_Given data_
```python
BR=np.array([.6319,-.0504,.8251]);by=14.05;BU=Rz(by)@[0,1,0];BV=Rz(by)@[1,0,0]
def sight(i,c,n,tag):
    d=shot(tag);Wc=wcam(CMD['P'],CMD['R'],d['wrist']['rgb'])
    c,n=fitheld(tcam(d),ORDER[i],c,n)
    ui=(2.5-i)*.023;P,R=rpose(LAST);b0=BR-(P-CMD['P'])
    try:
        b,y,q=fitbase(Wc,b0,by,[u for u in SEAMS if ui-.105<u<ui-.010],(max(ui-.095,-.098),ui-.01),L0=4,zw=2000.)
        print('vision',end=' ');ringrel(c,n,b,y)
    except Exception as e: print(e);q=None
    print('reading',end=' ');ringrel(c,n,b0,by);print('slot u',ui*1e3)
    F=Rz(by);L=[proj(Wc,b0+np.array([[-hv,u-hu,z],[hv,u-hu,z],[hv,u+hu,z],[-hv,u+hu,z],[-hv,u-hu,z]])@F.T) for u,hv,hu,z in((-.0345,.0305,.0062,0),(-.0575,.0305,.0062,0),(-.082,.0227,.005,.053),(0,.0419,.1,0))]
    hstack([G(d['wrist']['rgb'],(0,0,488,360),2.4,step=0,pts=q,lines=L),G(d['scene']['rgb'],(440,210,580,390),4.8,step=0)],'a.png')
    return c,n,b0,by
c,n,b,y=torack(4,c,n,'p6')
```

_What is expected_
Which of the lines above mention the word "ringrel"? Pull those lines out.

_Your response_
        print('vision',end=' ');ringrel(c,n,b,y)
    print('reading',end=' ');ringrel(c,n,b0,by);print('slot u',ui*1e3)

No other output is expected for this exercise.